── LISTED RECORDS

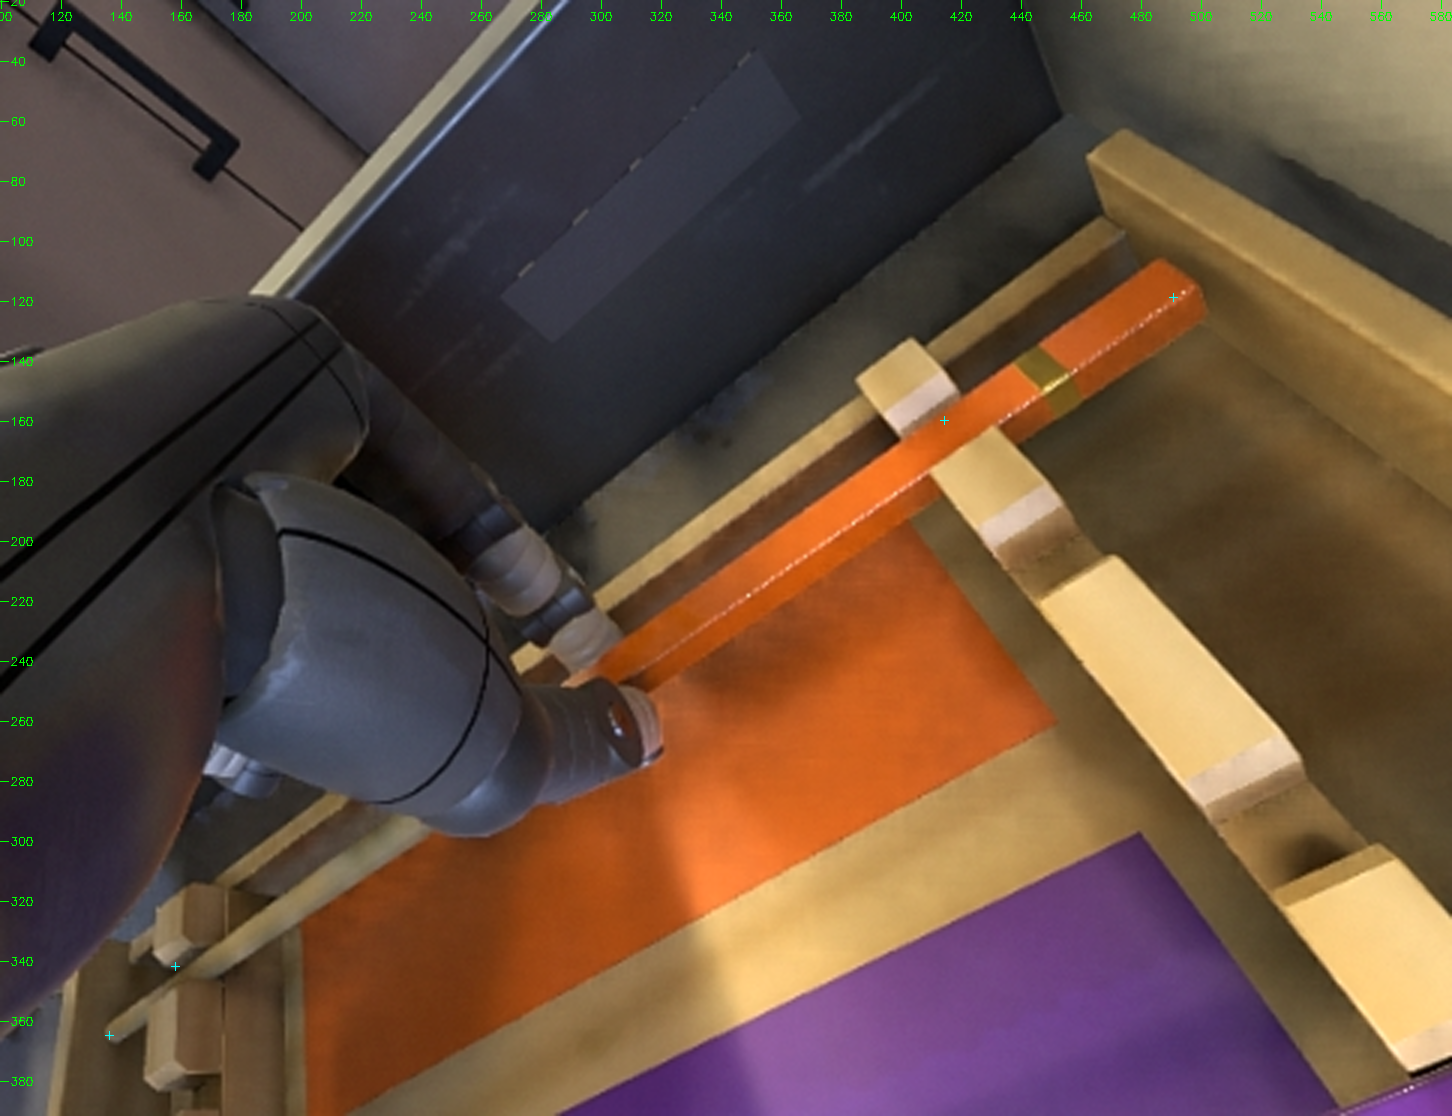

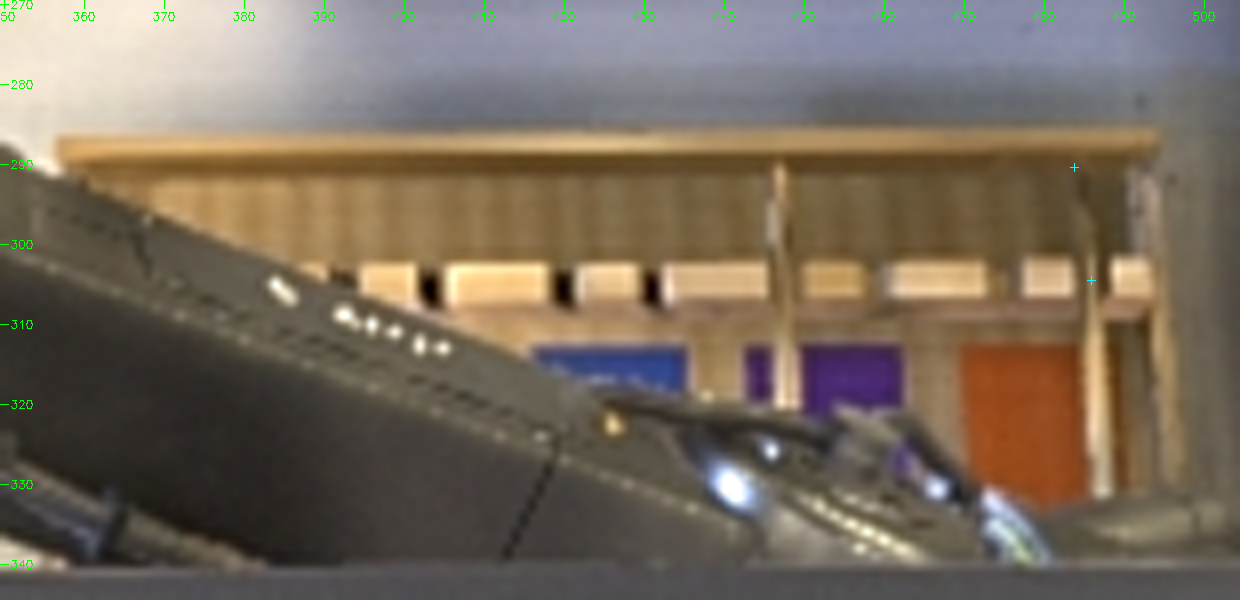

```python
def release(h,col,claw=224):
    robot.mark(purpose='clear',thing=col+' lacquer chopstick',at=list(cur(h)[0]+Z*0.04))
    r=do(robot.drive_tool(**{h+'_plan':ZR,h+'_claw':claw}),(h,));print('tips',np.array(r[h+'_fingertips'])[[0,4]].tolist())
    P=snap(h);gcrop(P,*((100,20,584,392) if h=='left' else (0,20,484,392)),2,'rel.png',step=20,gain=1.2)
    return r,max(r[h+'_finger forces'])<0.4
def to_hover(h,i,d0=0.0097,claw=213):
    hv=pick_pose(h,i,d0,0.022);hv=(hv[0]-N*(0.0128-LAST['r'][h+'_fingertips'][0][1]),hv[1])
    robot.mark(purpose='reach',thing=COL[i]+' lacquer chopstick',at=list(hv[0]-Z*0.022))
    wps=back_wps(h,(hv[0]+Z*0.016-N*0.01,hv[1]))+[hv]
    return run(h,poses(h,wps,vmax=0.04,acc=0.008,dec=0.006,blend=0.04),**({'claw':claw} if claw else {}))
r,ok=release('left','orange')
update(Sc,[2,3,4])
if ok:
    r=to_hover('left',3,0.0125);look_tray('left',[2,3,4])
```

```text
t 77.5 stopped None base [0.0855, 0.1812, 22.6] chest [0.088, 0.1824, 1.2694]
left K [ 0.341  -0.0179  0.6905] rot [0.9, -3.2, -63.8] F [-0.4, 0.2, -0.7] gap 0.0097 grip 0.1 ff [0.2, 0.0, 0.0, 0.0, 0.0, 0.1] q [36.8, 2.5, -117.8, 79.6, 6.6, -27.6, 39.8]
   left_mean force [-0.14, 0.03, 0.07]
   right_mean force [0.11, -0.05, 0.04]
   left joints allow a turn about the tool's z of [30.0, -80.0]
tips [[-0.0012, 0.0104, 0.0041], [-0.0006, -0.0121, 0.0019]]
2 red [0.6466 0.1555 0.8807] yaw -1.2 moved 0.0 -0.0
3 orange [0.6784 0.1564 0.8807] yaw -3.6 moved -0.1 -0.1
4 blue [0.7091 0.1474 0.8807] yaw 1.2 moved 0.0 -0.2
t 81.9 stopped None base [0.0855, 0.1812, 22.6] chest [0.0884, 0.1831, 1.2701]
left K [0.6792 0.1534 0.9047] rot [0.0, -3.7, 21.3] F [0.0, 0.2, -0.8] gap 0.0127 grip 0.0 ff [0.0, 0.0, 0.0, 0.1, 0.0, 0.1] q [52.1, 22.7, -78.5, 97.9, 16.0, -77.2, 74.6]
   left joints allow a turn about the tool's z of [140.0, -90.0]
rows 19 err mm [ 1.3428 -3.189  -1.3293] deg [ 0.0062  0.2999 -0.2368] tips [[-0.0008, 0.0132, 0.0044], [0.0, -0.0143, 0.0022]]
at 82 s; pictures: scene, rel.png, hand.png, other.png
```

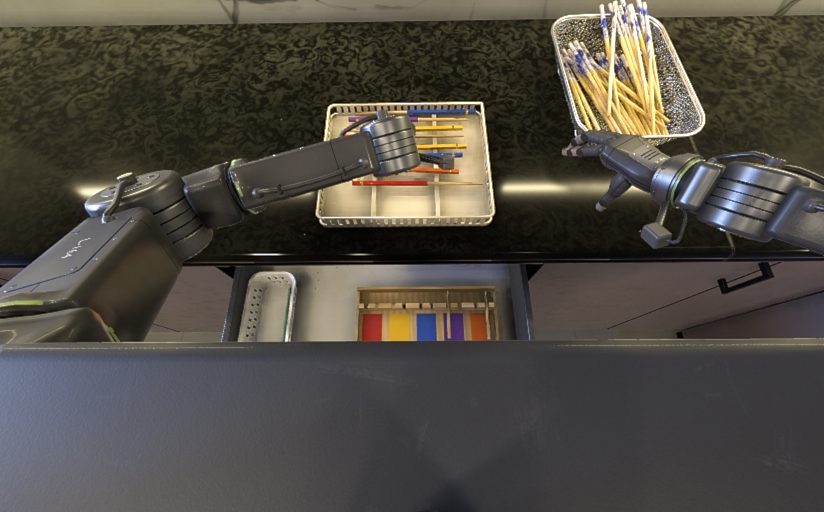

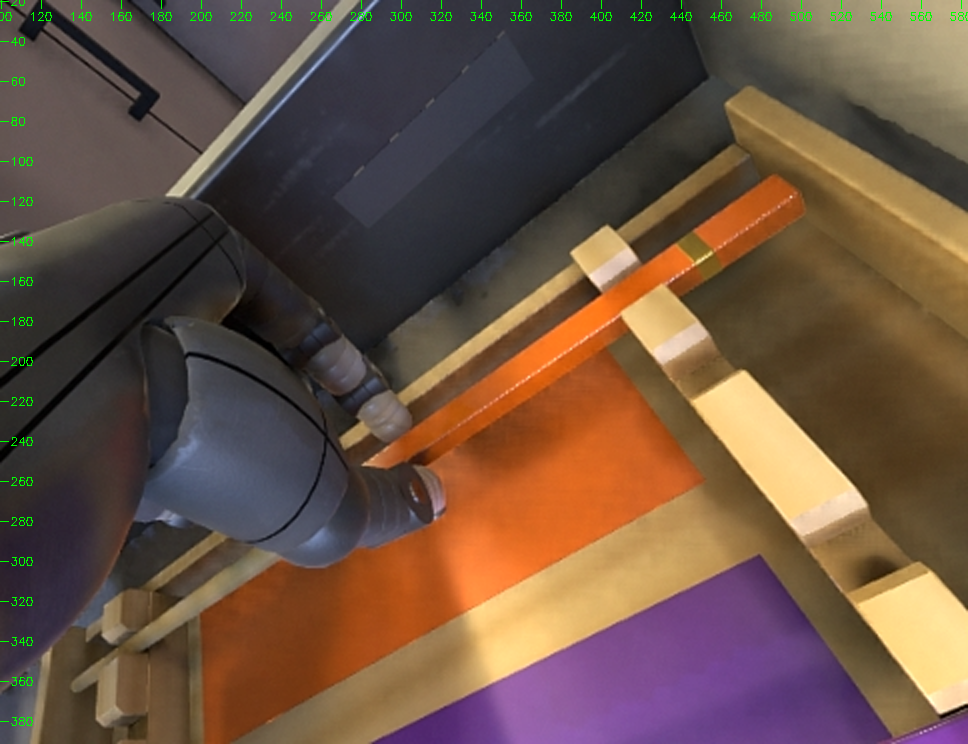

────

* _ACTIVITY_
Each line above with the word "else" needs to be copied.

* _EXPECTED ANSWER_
    P=snap(h);gcrop(P,*((100,20,584,392) if h=='left' else (0,20,484,392)),2,'rel.png',step=20,gain=1.2)
    return run(h,poses(h,wps,vmax=0.04,acc=0.008,dec=0.006,blend=0.04),**({'claw':claw} if claw else {}))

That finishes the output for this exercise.